Senin, 28 Juli 2008

Aspek Pembangunan Ekonomi dan Kemiskinan

PADA bulan Januari 2005 ini saya diundang oleh Kementerian Lingkungan Hidup untuk membahas kaitan antara pembangunan ekonomi dan kemiskinan. Meski saya berhalangan hadir, tetapi makalah yang telah saya persiapkan tetap dikirim pada acara tersebut. Mengenai tema ”pembangunan ekonomi dan kemiskinan” tentunya kaitannya sangat erat. Namun jangan sampai melupakan satu aspek lagi: pembangunan sosial.
Dalam salah satu buku (Alm) Prof Mubyarto tentang ’Membangun Sistem Ekonomi” diungkap pernyataan ekonomi Bank Dunia yang bernama Nancy Birdsall pada tahun 1993 yang menyatakan ”...investment in people, in human and social development, have among the highest economic returns of all possible spending directed to long term economic development” artinya: pembangunan sosial adalah pembangunan ekonomi. Bahwa ternyata investasi dalam bidang kesehatan dan pendidikan yang biasanya masuk katagori pembangunan sosial, dalam waktu relatif singkat mempunyai dampak positif pada pertumbuhan ekonomi nasional. Pada perkembangannya, makna pembangunan dan kemiskinan semakin meluas.
Dalam Rancangan Pembangunan Jangka Menengah (RPJMN) 2004-2009 pendekatan kemiskinan memakai perspektif hak dasar (right based approach).
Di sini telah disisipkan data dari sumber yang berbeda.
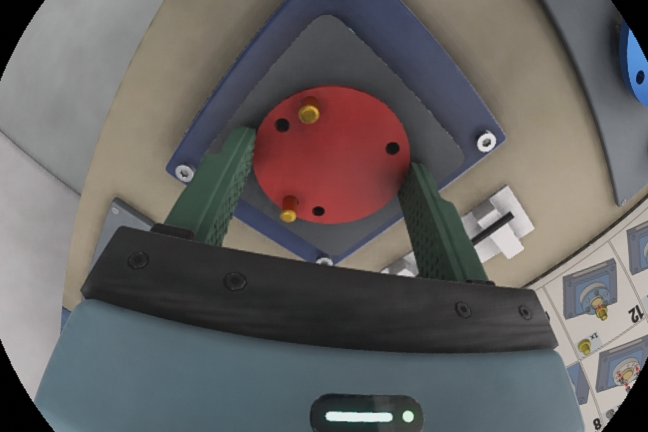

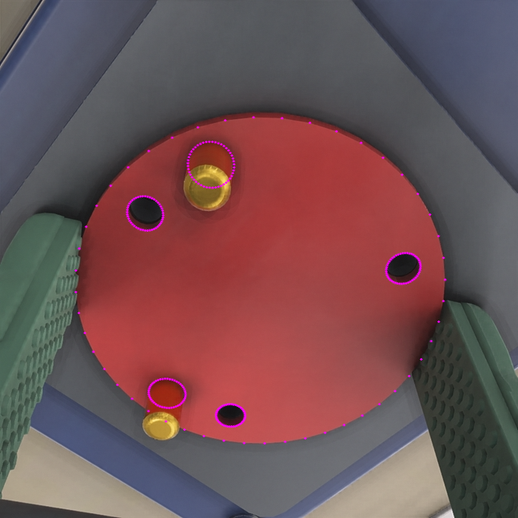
Pada periode ini upaya komprehensif, yaitu pemaduan antara aspek sosial dengan ekonomi dan politik tampak dari Rencana Pembangunan Jangka Menengah Nasional (RPJMN) 2004-2009. RPJMN menyebutkan bahwa kemiskinan tidak lagi dipahami hanya sebatas ketidakmampuan ekonomi, tetapi juga kegagalan memenuhi hak-hak dasar dan perbedaan perlakuan bagi seseorang atau sekolompok orang dalam menjalani kehidupan secara martabat. Hak-hak dasar yang diakui secara umum meliputi terpenuhinya kebutuhan pangan, kesehatan, pendidikan, pekerjaan, perumahan, air bersih, pertanahan, sumber daya alam, dan lingkungan hidup, rasa aman dari perlakuan atau ancaman tindak kekerasan dan hak untuk berpartisipasi dalam kehidupan sosial-politik baik bagi perempuan maupun laki-laki.

1. Hakikat Pembangunan
ROH pembangunan adalah penanggulangan kemiskinan, demikian yang pernah dikatakan oleh –misalnya- seorang ekonom Michael P. Todaro dalam bukunya Economic Development (2003, halaman 195 tentang Poverty, Inequality, and Development). Para founding fathers telah sadar mengenai hal itu. Sehingga dalam Pembukaan UUD 1945 termuat tujuan berbangsa bernegara yaitu mewujudkan kesejahteraan umum, mencerdaskan kehidupan bangsa, melindungi warganya, dan ikut menjaga ketertiban dunia. Salahsatu bagian dari mewujudkan kesejahteraan umum adalah penanggulangan kemiskinan, selain dari pengurangan kesenjangan, serta penurunan tingkat pengangguran.
Terminologi pembangunan sendiri menurut beberapa kalangan dibagi menjadi pembangunan ekonomi dan sosial. Pembangunan ekonomi dipahami sebagai investasi dalam infrastruktur, pembukaan usaha (perdagangan dan industri), dan perluasan akses pasar. Dapat pula dipahami bahwa pembangunan ekonomi dilakukan melalui pemberdayaan dan pengembangan usaha mikro, kecil dan menengah (UMKM).
Keberpihakan tersebut diwujudkan melalui keterlibatan semua unsur masyarakat seperti lembaga keuangan atau perbankan, dunia usaha, LSM, dan juga perguruan tinggi dalam pendampingan kepada masyarakat (KKMB). Keberpihakan ini akan membawa pembangunan berjalan secara mandiri dan berkelanjutan berlandaskan pada mekanisme pasar yang berkeadilan sosial (friendly market mechanism). Sedangkan pembangunan sosial adalah bagaimana pembangunan mampu mewujudkan pelayanan dasar di bidang pendidikan, kesehatan, dan budaya. Pendidikan berupa beasiswa, pendidikan dasar gratis, dan pengalokasikan APBN sebesar 20% kepada pendidikan. Kesehatan adalah penyelenggaraan kesehatan yang bermutu, terjangkau, dan tanpa diskriminasi. Budaya adalah etos kerja masyarakat yang membuat bangsa maju dan mandiri.
Dengan demikian, pembangunan harus dipandang sebagai suatu proses alamiah (natural) yang berjalan secara berkesinambungan untuk mewujudkan cita-cita bernegara yaitu mewujudkan masyarakat adil, makmur, sejahtera dan merata. Kata multidimensional disini menandakan pembangunan tidak hanya mencakup aspek ekonomi, namun juga politik dan sosial budaya.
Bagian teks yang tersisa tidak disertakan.